Mais c’est la seconde partie de ‘Crown of Pain’ qui a ma préférence. Le titre, de plus de onze minutes, oscille entre blues et psychédélique. Un morceau puissant, nettement plus dramatique que les autres, où le trio formé de Cris, de Nicolas Fageot et de Benoît Cazzulini donne tout ce qu’il a dans les tripes.

La dernière partie du triptyque calme le jeu un peu à la manière d’une repentance dans le style des floyds puis Cris conclut l’album sur ‘Not of this world’ joué par Jean Yves Jung au piano.

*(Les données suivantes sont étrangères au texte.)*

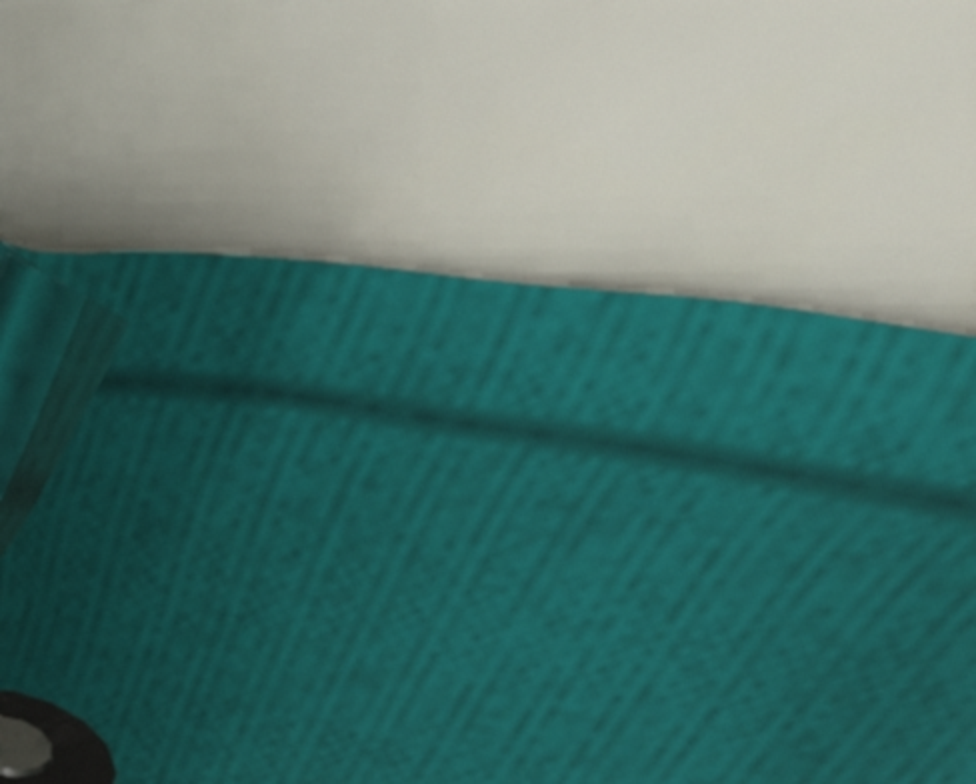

J’adore l’album A Crown of pain, mais j’avoue ne pas être totalement impartial parce que j’aime beaucoup Cris, l’homme qui se cache derrière l’artiste. Je l’album trouve plus personnel et plus accessible que son précédent disque The Musical War que j’avais pourtant beaucoup aimé.

Allez donc l’écouter et plus si affinités, vous le trouverez par exemple sur Bandcamp.